Он пишет большое письмо Нетски, чтобы рассказать о своем чувстве, будто с каждым днем Дублин ему все более сужден, но так его и не отправляет. Возвращается к Гуглу, слегка отклоняется от предыдущей темы, и вот уже у него на экране картины Вильхельма Хаммершея, от которых ему совсем перестает хотеться спать. Его буквально гипнотизирует этот датчанин, сведший всю свою жизнь к полудюжине тем: портреты членов семьи и близких друзей, интерьеры собственного дома, монументальные здания Копенгагена и Лондона да пейзажи Зеландии. Ему нравятся картины с повторяющимися раз за разом мотивами. Хотя все они дышат миром и покоем, от них возникает ощущение, будто Хаммершей одержим какой-то манией. Но Рибе кажется, что в искусстве чаще всего важно именно это – одержимость, навязчивое присутствие, которое угадывается за произведением.
Хаммершей всегда присутствует в своих картинах, он ходит вокруг своего несуществования в пустых пространствах, где словно бы ничего не происходит, а на деле происходит многое, хотя, в противоположность картинам таких художников, как Эдвард Хоппер, это происходящее не могло бы послужить материалом для традиционного романиста. В его картинах нет действия. И все они без исключения кажутся неумолимыми: из-за бесконечного спокойствия и неподвижности выглядывает нечто неназываемое, возможно, даже угрожающее.
Палитра Хаммершея крайне ограничена и состоит в основном из всевозможных оттенков серого. Он пишет происходящее, в котором ничего не происходит. И это превращает его интерьеры в средоточие гипнотического покоя и меланхолического самоанализа. На этих картинах, к счастью, нет места сюжетам и романам. Он с удовольствием отдыхает на них взглядом, его не смущает, что все они – плод одержимого манией сознания.
И все же этот художник нравится ему именно потому, что, несмотря на летаргическое затишье его безлюдных пространств, все в нем настойчиво до навязчивости. Хаммершей все время живет в состоянии – и тут можно использовать название, которое в Лондоне дали книге его обожаемого Вока, – «quiet obsession». Кажется, что его вселенная смирного и спокойного человека вращается вокруг сдержанного восхищения.
Рибе всегда нравилось это чеканное выражение – quiet obsession, – изобретение английского переводчика Вока. Он считает, что и у него самого есть навязчивые идеи такого рода. Взять хотя бы его безмятежную страсть к Нью-Йорку. Его спокойную одержимость дублинскими похоронами и прощаниями – радостными или слезливыми, он еще не решил, – с печатной эпохой. Его тихий идефикс снова прожить мгновение в центре мира, пройти путь до середины себя, обрести энтузиазм и не умереть от горя, потеряв почти все.

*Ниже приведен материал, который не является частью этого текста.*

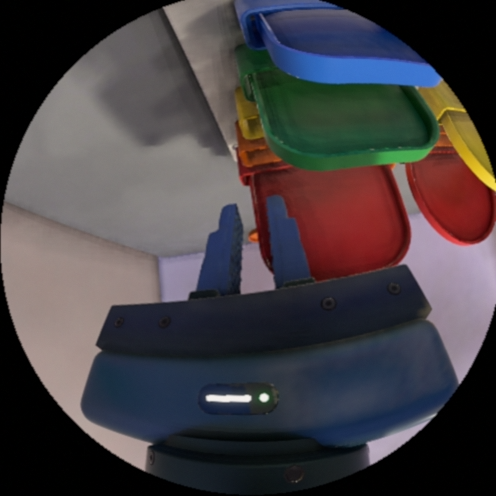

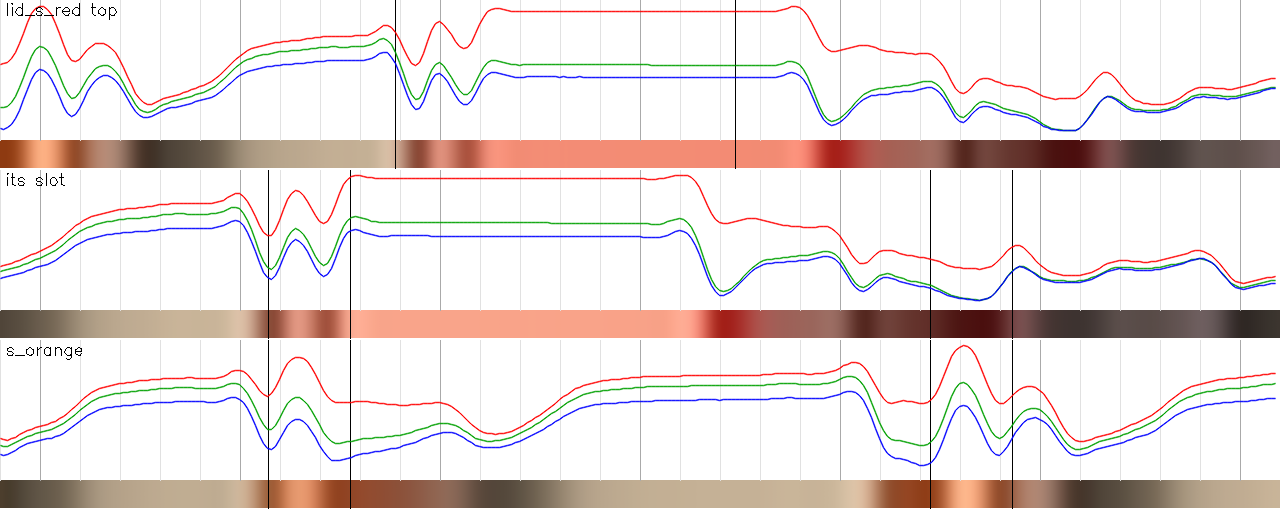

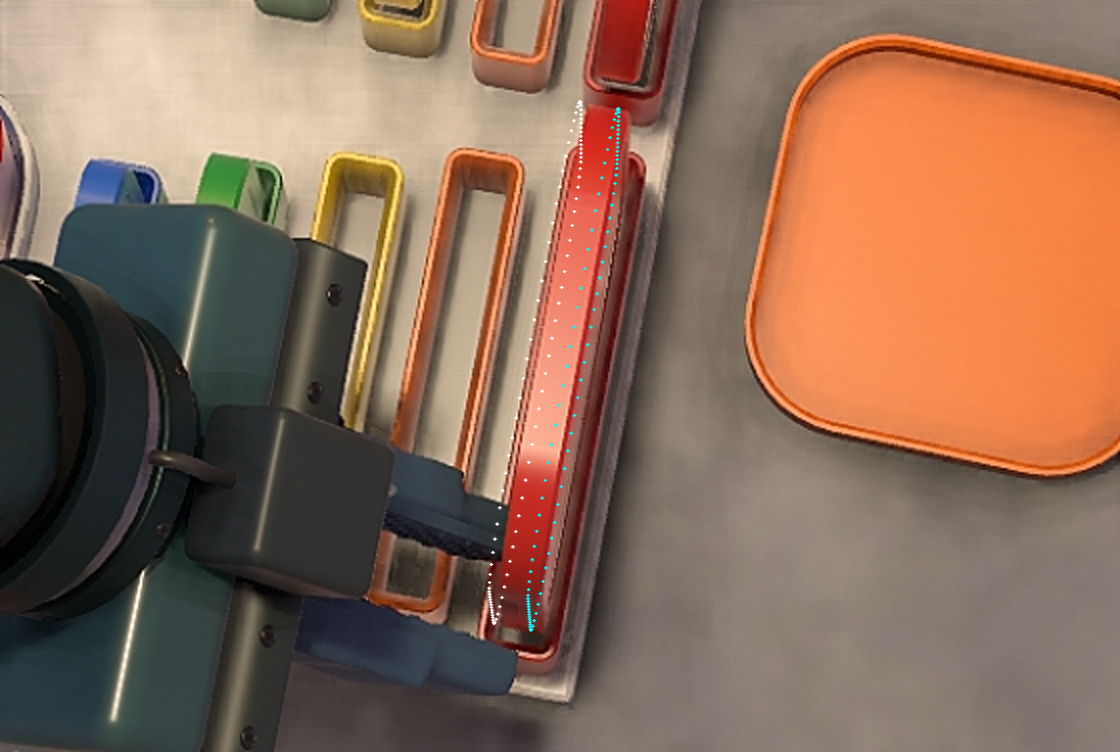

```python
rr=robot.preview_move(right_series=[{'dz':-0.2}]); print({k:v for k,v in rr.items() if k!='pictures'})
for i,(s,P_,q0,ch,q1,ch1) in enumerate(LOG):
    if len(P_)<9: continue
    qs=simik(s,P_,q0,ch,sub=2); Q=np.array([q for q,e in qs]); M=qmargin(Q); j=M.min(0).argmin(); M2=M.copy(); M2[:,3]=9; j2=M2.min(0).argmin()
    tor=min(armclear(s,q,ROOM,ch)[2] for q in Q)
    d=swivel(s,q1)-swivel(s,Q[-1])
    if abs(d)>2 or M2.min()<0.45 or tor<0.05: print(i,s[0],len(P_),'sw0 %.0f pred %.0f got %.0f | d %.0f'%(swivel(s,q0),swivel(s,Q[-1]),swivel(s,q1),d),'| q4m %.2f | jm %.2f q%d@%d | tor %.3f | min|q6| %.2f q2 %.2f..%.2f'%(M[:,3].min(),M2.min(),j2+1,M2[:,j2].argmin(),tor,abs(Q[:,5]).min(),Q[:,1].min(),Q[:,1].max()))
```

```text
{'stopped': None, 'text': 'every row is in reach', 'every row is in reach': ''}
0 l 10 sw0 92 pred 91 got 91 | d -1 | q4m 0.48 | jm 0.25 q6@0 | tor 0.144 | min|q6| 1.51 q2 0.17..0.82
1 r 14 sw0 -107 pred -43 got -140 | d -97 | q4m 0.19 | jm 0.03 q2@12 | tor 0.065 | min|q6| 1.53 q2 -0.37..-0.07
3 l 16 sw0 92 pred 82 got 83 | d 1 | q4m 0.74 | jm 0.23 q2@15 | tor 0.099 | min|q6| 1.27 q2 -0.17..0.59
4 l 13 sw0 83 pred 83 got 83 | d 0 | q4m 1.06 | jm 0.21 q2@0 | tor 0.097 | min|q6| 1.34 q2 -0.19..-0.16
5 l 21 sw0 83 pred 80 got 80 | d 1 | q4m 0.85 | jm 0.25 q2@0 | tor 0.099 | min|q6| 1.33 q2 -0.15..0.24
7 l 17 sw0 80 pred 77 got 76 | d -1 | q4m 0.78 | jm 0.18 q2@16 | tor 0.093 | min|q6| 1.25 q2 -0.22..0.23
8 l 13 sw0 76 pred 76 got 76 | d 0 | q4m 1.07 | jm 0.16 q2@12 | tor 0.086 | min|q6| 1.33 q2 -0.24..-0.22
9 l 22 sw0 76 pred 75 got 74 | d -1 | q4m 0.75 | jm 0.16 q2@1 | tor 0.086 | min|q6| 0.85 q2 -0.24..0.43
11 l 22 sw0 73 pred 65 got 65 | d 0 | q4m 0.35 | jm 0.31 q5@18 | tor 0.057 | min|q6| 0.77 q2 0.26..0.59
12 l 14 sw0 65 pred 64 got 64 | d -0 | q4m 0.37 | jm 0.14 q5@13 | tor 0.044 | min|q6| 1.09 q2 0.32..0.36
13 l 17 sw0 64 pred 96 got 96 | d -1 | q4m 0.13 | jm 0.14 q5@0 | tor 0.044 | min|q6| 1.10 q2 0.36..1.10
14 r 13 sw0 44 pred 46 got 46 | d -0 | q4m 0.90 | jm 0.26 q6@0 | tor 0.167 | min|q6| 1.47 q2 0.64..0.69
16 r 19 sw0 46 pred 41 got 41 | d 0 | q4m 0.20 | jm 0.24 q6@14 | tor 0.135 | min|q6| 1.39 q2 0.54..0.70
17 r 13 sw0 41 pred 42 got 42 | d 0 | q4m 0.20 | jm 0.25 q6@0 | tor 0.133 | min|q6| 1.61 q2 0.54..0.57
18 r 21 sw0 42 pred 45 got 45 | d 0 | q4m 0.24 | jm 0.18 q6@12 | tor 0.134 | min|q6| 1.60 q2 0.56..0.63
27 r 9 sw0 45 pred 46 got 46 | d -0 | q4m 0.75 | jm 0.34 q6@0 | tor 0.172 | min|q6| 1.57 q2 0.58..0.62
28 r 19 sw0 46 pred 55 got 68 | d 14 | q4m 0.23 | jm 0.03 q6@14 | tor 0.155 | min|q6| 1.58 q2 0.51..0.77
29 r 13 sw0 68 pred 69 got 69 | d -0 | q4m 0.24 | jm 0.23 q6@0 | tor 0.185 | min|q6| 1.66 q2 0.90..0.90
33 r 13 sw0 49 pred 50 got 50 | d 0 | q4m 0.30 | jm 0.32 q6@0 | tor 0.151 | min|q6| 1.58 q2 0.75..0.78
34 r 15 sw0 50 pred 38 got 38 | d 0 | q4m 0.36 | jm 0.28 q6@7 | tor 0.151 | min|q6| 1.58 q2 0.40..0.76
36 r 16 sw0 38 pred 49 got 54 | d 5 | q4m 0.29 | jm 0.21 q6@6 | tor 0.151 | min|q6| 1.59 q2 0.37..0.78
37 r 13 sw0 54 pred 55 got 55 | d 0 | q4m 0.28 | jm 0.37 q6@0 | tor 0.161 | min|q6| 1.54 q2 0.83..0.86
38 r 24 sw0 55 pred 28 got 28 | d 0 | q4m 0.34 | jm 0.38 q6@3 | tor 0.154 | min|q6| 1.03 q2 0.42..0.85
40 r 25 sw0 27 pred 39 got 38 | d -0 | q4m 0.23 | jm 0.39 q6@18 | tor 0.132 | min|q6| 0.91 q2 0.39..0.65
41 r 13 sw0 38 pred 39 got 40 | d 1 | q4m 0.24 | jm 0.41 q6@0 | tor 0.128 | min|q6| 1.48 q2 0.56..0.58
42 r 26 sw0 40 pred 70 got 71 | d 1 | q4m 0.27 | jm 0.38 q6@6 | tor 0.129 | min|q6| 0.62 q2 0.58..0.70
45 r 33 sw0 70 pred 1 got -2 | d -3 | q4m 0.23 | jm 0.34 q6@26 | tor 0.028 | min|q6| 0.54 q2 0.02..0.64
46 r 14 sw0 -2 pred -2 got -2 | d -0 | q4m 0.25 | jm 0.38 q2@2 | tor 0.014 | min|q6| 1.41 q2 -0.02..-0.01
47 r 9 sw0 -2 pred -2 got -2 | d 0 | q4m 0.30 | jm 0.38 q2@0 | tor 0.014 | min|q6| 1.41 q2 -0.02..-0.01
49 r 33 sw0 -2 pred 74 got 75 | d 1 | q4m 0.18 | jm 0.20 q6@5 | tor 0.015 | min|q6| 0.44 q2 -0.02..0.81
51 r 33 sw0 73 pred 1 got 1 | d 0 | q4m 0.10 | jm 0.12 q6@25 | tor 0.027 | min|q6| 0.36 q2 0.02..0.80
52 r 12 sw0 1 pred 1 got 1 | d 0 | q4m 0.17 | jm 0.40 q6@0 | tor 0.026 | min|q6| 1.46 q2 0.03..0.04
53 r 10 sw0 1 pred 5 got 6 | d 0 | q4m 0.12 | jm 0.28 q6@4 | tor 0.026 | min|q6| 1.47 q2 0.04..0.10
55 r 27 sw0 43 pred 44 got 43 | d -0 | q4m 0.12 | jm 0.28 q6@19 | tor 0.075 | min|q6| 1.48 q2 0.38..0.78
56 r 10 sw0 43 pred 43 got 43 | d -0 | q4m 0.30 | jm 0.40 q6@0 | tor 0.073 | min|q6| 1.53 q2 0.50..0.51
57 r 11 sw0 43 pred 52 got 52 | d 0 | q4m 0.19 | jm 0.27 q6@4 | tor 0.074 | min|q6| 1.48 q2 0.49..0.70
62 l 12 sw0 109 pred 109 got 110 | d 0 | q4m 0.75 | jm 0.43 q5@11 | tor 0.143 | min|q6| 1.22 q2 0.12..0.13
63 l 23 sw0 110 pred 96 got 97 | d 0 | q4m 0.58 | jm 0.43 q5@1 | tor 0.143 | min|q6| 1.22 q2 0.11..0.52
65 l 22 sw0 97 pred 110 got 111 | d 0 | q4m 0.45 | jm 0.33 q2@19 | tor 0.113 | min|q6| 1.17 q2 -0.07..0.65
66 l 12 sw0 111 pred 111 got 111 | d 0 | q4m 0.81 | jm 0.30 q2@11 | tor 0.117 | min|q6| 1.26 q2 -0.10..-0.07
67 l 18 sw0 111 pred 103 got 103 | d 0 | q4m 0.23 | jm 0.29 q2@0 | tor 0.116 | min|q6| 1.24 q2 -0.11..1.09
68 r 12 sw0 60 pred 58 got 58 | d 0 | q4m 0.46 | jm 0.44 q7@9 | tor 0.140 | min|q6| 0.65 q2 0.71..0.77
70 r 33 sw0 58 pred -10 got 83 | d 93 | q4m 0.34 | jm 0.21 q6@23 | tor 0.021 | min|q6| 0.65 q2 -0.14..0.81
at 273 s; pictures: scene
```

Особенно завораживает его «Британский музей» – самая странная и маникальная картина из всех, что он видел у Хаммершея. Она написана в почти чересчур серых тонах, на ней густой утренний туман клубится на абсолютно пустынной улице в районе Блумсбери. Как и на многих других полотнах художника, тут нет ни единой живой души. У Хаммершея есть целая серия картин, настойчиво изображающих безлюдные, тонущие в тумане улицы заворожившего его когда-то уголка Лондона.
Риба всего лишь раз побывал в Лондоне – пять лет назад, когда его пригласили на некий издательский конгресс. До тех пор он даже на лондонскую книжную ярмарку не ездил – боялся, что у него разыграется комплекс неполноценности оттого, что он совершенно не владеет английским, – и отправлял вместо себя Гоже. В его первый и пока единственный визит его поселили в маленьком семейном отеле в Блумсбери близ Британского музея, неподалеку от здания таинственного общества Сведенборга. Заседания конгресса проходили в театре Блумсбери, и у него в этой короткой трехдневной поездке почти не было времени, чтобы прогуляться по каким-нибудь другим местам, подальше от отеля и музея. Он ограничился тем, что тщательнейшим образом изучил все окрестные улицы, и с тех пор пребывает в убеждении, что прекрасно знает весь район. Это был его способ овладеть этой зоной. Может быть, поэтому, когда он смотрел фильм «Спайдер», его поразили мрачные улицы Ист-Энда – он не мог смириться с тем простым фактом, что в Лондоне есть места, столь сильно отличающиеся от Блумсбери.